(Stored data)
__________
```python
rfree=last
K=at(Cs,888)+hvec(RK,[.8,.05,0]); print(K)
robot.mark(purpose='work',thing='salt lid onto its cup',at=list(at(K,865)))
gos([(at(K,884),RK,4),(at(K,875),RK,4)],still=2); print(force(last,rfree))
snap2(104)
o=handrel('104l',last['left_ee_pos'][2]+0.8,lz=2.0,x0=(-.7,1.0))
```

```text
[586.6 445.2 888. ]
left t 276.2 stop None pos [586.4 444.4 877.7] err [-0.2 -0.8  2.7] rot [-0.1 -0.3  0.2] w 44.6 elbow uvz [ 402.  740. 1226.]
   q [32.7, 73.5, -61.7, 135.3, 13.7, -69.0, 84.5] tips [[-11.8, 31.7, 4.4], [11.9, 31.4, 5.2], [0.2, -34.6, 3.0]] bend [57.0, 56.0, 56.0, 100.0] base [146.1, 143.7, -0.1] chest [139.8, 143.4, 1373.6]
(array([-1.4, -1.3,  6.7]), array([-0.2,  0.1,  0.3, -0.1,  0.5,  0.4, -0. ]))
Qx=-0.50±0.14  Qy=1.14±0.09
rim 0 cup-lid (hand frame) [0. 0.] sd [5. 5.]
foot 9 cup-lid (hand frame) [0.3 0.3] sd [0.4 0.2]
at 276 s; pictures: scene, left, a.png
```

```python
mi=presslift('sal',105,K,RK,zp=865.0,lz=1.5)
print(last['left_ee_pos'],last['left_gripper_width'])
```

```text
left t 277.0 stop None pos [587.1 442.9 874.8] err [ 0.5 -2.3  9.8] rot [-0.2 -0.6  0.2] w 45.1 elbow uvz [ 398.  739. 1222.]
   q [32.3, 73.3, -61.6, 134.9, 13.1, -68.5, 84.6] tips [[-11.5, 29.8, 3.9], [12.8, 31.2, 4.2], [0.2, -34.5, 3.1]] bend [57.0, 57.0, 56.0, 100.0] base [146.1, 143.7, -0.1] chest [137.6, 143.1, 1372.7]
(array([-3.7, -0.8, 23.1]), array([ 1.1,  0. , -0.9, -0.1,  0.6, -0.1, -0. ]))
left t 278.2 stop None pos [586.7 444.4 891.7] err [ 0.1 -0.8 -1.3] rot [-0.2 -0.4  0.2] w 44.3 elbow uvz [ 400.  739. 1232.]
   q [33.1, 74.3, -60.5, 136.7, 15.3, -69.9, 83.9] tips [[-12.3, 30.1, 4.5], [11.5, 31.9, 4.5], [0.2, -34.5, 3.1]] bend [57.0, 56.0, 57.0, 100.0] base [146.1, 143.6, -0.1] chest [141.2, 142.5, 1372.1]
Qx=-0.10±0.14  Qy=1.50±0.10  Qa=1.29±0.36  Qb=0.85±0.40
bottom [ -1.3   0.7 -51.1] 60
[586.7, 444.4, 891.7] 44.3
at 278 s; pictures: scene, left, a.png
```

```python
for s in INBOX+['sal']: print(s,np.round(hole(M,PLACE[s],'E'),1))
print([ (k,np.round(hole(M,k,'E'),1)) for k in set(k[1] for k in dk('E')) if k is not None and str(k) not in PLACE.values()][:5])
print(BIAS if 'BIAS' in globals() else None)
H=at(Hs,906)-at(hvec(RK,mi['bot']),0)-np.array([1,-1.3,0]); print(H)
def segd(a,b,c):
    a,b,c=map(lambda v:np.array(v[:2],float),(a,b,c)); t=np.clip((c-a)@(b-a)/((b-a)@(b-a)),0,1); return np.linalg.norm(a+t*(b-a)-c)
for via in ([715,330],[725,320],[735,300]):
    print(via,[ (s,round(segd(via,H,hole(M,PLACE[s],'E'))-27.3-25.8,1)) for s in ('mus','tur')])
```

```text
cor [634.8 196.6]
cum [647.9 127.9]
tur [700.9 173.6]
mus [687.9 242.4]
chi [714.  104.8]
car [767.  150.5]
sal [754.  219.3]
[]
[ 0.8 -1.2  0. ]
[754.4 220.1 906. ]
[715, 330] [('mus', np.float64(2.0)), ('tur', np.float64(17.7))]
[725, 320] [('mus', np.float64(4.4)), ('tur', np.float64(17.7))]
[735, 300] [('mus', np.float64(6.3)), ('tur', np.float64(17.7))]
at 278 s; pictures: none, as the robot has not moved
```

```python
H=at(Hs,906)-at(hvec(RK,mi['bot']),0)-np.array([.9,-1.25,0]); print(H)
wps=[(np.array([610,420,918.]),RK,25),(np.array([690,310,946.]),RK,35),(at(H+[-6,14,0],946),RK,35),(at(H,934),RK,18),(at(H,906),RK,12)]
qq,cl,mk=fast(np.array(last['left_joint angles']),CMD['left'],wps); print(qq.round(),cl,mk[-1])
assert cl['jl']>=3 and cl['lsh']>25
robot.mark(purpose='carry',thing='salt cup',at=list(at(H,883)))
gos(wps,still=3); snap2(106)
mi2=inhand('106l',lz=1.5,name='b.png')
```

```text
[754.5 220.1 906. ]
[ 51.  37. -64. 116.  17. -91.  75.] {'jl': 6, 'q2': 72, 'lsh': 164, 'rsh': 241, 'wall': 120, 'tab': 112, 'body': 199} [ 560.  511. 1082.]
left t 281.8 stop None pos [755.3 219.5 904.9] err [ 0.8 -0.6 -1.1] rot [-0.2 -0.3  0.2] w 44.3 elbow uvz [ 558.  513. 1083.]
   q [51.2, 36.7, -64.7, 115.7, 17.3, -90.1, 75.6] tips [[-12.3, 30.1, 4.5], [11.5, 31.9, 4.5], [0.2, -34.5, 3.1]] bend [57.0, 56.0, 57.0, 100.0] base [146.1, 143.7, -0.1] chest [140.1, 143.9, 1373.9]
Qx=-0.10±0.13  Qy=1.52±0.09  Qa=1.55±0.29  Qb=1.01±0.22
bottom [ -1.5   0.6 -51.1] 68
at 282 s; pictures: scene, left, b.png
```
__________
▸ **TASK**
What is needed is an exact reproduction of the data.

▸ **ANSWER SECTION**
```python
rfree=last
K=at(Cs,888)+hvec(RK,[.8,.05,0]); print(K)
robot.mark(purpose='work',thing='salt lid onto its cup',at=list(at(K,865)))
gos([(at(K,884),RK,4),(at(K,875),RK,4)],still=2); print(force(last,rfree))
snap2(104)
o=handrel('104l',last['left_ee_pos'][2]+0.8,lz=2.0,x0=(-.7,1.0))
```

```text
[586.6 445.2 888. ]
left t 276.2 stop None pos [586.4 444.4 877.7] err [-0.2 -0.8  2.7] rot [-0.1 -0.3  0.2] w 44.6 elbow uvz [ 402.  740. 1226.]
   q [32.7, 73.5, -61.7, 135.3, 13.7, -69.0, 84.5] tips [[-11.8, 31.7, 4.4], [11.9, 31.4, 5.2], [0.2, -34.6, 3.0]] bend [57.0, 56.0, 56.0, 100.0] base [146.1, 143.7, -0.1] chest [139.8, 143.4, 1373.6]
(array([-1.4, -1.3,  6.7]), array([-0.2,  0.1,  0.3, -0.1,  0.5,  0.4, -0. ]))
Qx=-0.50±0.14  Qy=1.14±0.09
rim 0 cup-lid (hand frame) [0. 0.] sd [5. 5.]
foot 9 cup-lid (hand frame) [0.3 0.3] sd [0.4 0.2]
at 276 s; pictures: scene, left, a.png
```

```python
mi=presslift('sal',105,K,RK,zp=865.0,lz=1.5)
print(last['left_ee_pos'],last['left_gripper_width'])
```

```text
left t 277.0 stop None pos [587.1 442.9 874.8] err [ 0.5 -2.3  9.8] rot [-0.2 -0.6  0.2] w 45.1 elbow uvz [ 398.  739. 1222.]
   q [32.3, 73.3, -61.6, 134.9, 13.1, -68.5, 84.6] tips [[-11.5, 29.8, 3.9], [12.8, 31.2, 4.2], [0.2, -34.5, 3.1]] bend [57.0, 57.0, 56.0, 100.0] base [146.1, 143.7, -0.1] chest [137.6, 143.1, 1372.7]
(array([-3.7, -0.8, 23.1]), array([ 1.1,  0. , -0.9, -0.1,  0.6, -0.1, -0. ]))
left t 278.2 stop None pos [586.7 444.4 891.7] err [ 0.1 -0.8 -1.3] rot [-0.2 -0.4  0.2] w 44.3 elbow uvz [ 400.  739. 1232.]
   q [33.1, 74.3, -60.5, 136.7, 15.3, -69.9, 83.9] tips [[-12.3, 30.1, 4.5], [11.5, 31.9, 4.5], [0.2, -34.5, 3.1]] bend [57.0, 56.0, 57.0, 100.0] base [146.1, 143.6, -0.1] chest [141.2, 142.5, 1372.1]
Qx=-0.10±0.14  Qy=1.50±0.10  Qa=1.29±0.36  Qb=0.85±0.40
bottom [ -1.3   0.7 -51.1] 60
[586.7, 444.4, 891.7] 44.3
at 278 s; pictures: scene, left, a.png
```

```python
for s in INBOX+['sal']: print(s,np.round(hole(M,PLACE[s],'E'),1))
print([ (k,np.round(hole(M,k,'E'),1)) for k in set(k[1] for k in dk('E')) if k is not None and str(k) not in PLACE.values()][:5])
print(BIAS if 'BIAS' in globals() else None)
H=at(Hs,906)-at(hvec(RK,mi['bot']),0)-np.array([1,-1.3,0]); print(H)
def segd(a,b,c):
    a,b,c=map(lambda v:np.array(v[:2],float),(a,b,c)); t=np.clip((c-a)@(b-a)/((b-a)@(b-a)),0,1); return np.linalg.norm(a+t*(b-a)-c)
for via in ([715,330],[725,320],[735,300]):
    print(via,[ (s,round(segd(via,H,hole(M,PLACE[s],'E'))-27.3-25.8,1)) for s in ('mus','tur')])
```

```text
cor [634.8 196.6]
cum [647.9 127.9]
tur [700.9 173.6]
mus [687.9 242.4]
chi [714.  104.8]
car [767.  150.5]
sal [754.  219.3]
[]
[ 0.8 -1.2  0. ]
[754.4 220.1 906. ]
[715, 330] [('mus', np.float64(2.0)), ('tur', np.float64(17.7))]
[725, 320] [('mus', np.float64(4.4)), ('tur', np.float64(17.7))]
[735, 300] [('mus', np.float64(6.3)), ('tur', np.float64(17.7))]
at 278 s; pictures: none, as the robot has not moved
```

```python
H=at(Hs,906)-at(hvec(RK,mi['bot']),0)-np.array([.9,-1.25,0]); print(H)
wps=[(np.array([610,420,918.]),RK,25),(np.array([690,310,946.]),RK,35),(at(H+[-6,14,0],946),RK,35),(at(H,934),RK,18),(at(H,906),RK,12)]
qq,cl,mk=fast(np.array(last['left_joint angles']),CMD['left'],wps); print(qq.round(),cl,mk[-1])
assert cl['jl']>=3 and cl['lsh']>25
robot.mark(purpose='carry',thing='salt cup',at=list(at(H,883)))
gos(wps,still=3); snap2(106)
mi2=inhand('106l',lz=1.5,name='b.png')
```

```text
[754.5 220.1 906. ]
[ 51.  37. -64. 116.  17. -91.  75.] {'jl': 6, 'q2': 72, 'lsh': 164, 'rsh': 241, 'wall': 120, 'tab': 112, 'body': 199} [ 560.  511. 1082.]
left t 281.8 stop None pos [755.3 219.5 904.9] err [ 0.8 -0.6 -1.1] rot [-0.2 -0.3  0.2] w 44.3 elbow uvz [ 558.  513. 1083.]
   q [51.2, 36.7, -64.7, 115.7, 17.3, -90.1, 75.6] tips [[-12.3, 30.1, 4.5], [11.5, 31.9, 4.5], [0.2, -34.5, 3.1]] bend [57.0, 56.0, 57.0, 100.0] base [146.1, 143.7, -0.1] chest [140.1, 143.9, 1373.9]
Qx=-0.10±0.13  Qy=1.52±0.09  Qa=1.55±0.29  Qb=1.01±0.22
bottom [ -1.5   0.6 -51.1] 68
at 282 s; pictures: scene, left, b.png
```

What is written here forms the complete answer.